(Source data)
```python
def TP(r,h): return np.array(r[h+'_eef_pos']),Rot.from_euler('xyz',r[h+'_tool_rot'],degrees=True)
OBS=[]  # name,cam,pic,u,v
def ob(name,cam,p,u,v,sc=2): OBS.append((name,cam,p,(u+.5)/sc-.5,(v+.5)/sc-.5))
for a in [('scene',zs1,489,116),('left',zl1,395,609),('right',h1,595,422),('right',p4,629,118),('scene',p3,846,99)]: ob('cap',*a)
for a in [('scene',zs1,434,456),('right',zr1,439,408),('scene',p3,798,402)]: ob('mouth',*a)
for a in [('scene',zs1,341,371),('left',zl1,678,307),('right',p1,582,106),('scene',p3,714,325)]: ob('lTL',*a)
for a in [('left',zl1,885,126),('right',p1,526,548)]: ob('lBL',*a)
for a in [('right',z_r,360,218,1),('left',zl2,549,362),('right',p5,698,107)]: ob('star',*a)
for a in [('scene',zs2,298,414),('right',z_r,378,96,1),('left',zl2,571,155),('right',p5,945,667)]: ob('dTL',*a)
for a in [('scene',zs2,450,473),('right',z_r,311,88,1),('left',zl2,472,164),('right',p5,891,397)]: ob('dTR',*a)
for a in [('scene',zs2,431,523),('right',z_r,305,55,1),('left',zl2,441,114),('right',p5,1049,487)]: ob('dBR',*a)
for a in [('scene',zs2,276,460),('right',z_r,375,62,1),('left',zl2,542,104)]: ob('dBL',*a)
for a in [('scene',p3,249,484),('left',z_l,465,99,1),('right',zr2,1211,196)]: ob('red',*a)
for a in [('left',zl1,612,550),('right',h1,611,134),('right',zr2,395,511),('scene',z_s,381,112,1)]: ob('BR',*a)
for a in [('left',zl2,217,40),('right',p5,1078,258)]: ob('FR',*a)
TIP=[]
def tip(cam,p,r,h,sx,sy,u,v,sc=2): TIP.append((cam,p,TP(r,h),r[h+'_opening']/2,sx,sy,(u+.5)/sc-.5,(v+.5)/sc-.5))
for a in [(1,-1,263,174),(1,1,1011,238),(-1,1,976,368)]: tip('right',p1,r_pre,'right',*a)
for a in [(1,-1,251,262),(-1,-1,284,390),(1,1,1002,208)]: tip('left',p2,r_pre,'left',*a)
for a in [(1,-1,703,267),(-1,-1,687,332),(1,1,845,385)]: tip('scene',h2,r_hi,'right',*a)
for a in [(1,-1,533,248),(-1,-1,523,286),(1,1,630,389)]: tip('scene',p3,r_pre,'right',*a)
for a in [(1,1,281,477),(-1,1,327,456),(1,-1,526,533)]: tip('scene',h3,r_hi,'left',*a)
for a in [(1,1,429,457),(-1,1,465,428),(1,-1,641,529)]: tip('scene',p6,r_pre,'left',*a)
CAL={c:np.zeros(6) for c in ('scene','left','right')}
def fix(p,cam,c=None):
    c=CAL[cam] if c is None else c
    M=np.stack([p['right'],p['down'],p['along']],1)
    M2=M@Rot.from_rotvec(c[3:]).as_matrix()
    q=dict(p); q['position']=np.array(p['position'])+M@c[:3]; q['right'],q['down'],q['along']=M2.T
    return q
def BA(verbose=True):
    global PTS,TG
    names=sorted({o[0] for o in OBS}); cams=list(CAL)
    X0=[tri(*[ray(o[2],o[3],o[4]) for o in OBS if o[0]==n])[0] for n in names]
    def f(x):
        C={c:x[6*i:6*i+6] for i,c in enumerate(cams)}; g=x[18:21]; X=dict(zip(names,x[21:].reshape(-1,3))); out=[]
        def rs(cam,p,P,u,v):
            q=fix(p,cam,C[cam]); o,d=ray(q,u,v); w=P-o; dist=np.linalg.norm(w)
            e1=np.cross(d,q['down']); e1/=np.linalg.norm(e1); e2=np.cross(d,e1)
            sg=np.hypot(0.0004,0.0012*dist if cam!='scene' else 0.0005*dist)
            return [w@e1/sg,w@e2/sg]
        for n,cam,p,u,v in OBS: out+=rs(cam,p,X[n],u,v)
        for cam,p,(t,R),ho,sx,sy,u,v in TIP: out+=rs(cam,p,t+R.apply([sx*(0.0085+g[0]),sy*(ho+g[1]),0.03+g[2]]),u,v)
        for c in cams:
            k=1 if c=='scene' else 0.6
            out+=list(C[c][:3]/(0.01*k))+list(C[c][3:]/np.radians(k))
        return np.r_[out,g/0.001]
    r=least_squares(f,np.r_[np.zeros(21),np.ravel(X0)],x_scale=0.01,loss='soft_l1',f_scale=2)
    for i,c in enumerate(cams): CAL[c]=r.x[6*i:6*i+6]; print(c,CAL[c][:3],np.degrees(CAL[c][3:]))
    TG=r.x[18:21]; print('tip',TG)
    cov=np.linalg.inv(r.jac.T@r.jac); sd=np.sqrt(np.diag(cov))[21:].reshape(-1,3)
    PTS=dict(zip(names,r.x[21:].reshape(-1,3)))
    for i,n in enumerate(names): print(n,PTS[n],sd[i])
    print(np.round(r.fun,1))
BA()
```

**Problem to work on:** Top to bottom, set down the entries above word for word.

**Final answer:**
```python
def TP(r,h): return np.array(r[h+'_eef_pos']),Rot.from_euler('xyz',r[h+'_tool_rot'],degrees=True)
OBS=[]  # name,cam,pic,u,v
def ob(name,cam,p,u,v,sc=2): OBS.append((name,cam,p,(u+.5)/sc-.5,(v+.5)/sc-.5))
for a in [('scene',zs1,489,116),('left',zl1,395,609),('right',h1,595,422),('right',p4,629,118),('scene',p3,846,99)]: ob('cap',*a)
for a in [('scene',zs1,434,456),('right',zr1,439,408),('scene',p3,798,402)]: ob('mouth',*a)
for a in [('scene',zs1,341,371),('left',zl1,678,307),('right',p1,582,106),('scene',p3,714,325)]: ob('lTL',*a)
for a in [('left',zl1,885,126),('right',p1,526,548)]: ob('lBL',*a)
for a in [('right',z_r,360,218,1),('left',zl2,549,362),('right',p5,698,107)]: ob('star',*a)
for a in [('scene',zs2,298,414),('right',z_r,378,96,1),('left',zl2,571,155),('right',p5,945,667)]: ob('dTL',*a)
for a in [('scene',zs2,450,473),('right',z_r,311,88,1),('left',zl2,472,164),('right',p5,891,397)]: ob('dTR',*a)
for a in [('scene',zs2,431,523),('right',z_r,305,55,1),('left',zl2,441,114),('right',p5,1049,487)]: ob('dBR',*a)
for a in [('scene',zs2,276,460),('right',z_r,375,62,1),('left',zl2,542,104)]: ob('dBL',*a)
for a in [('scene',p3,249,484),('left',z_l,465,99,1),('right',zr2,1211,196)]: ob('red',*a)
for a in [('left',zl1,612,550),('right',h1,611,134),('right',zr2,395,511),('scene',z_s,381,112,1)]: ob('BR',*a)
for a in [('left',zl2,217,40),('right',p5,1078,258)]: ob('FR',*a)
TIP=[]
def tip(cam,p,r,h,sx,sy,u,v,sc=2): TIP.append((cam,p,TP(r,h),r[h+'_opening']/2,sx,sy,(u+.5)/sc-.5,(v+.5)/sc-.5))
for a in [(1,-1,263,174),(1,1,1011,238),(-1,1,976,368)]: tip('right',p1,r_pre,'right',*a)
for a in [(1,-1,251,262),(-1,-1,284,390),(1,1,1002,208)]: tip('left',p2,r_pre,'left',*a)
for a in [(1,-1,703,267),(-1,-1,687,332),(1,1,845,385)]: tip('scene',h2,r_hi,'right',*a)
for a in [(1,-1,533,248),(-1,-1,523,286),(1,1,630,389)]: tip('scene',p3,r_pre,'right',*a)
for a in [(1,1,281,477),(-1,1,327,456),(1,-1,526,533)]: tip('scene',h3,r_hi,'left',*a)
for a in [(1,1,429,457),(-1,1,465,428),(1,-1,641,529)]: tip('scene',p6,r_pre,'left',*a)
CAL={c:np.zeros(6) for c in ('scene','left','right')}
def fix(p,cam,c=None):
    c=CAL[cam] if c is None else c
    M=np.stack([p['right'],p['down'],p['along']],1)
    M2=M@Rot.from_rotvec(c[3:]).as_matrix()
    q=dict(p); q['position']=np.array(p['position'])+M@c[:3]; q['right'],q['down'],q['along']=M2.T
    return q
def BA(verbose=True):
    global PTS,TG
    names=sorted({o[0] for o in OBS}); cams=list(CAL)
    X0=[tri(*[ray(o[2],o[3],o[4]) for o in OBS if o[0]==n])[0] for n in names]
    def f(x):
        C={c:x[6*i:6*i+6] for i,c in enumerate(cams)}; g=x[18:21]; X=dict(zip(names,x[21:].reshape(-1,3))); out=[]
        def rs(cam,p,P,u,v):
            q=fix(p,cam,C[cam]); o,d=ray(q,u,v); w=P-o; dist=np.linalg.norm(w)
            e1=np.cross(d,q['down']); e1/=np.linalg.norm(e1); e2=np.cross(d,e1)
            sg=np.hypot(0.0004,0.0012*dist if cam!='scene' else 0.0005*dist)
            return [w@e1/sg,w@e2/sg]
        for n,cam,p,u,v in OBS: out+=rs(cam,p,X[n],u,v)
        for cam,p,(t,R),ho,sx,sy,u,v in TIP: out+=rs(cam,p,t+R.apply([sx*(0.0085+g[0]),sy*(ho+g[1]),0.03+g[2]]),u,v)
        for c in cams:
            k=1 if c=='scene' else 0.6
            out+=list(C[c][:3]/(0.01*k))+list(C[c][3:]/np.radians(k))
        return np.r_[out,g/0.001]
    r=least_squares(f,np.r_[np.zeros(21),np.ravel(X0)],x_scale=0.01,loss='soft_l1',f_scale=2)
    for i,c in enumerate(cams): CAL[c]=r.x[6*i:6*i+6]; print(c,CAL[c][:3],np.degrees(CAL[c][3:]))
    TG=r.x[18:21]; print('tip',TG)
    cov=np.linalg.inv(r.jac.T@r.jac); sd=np.sqrt(np.diag(cov))[21:].reshape(-1,3)
    PTS=dict(zip(names,r.x[21:].reshape(-1,3)))
    for i,n in enumerate(names): print(n,PTS[n],sd[i])
    print(np.round(r.fun,1))
BA()
```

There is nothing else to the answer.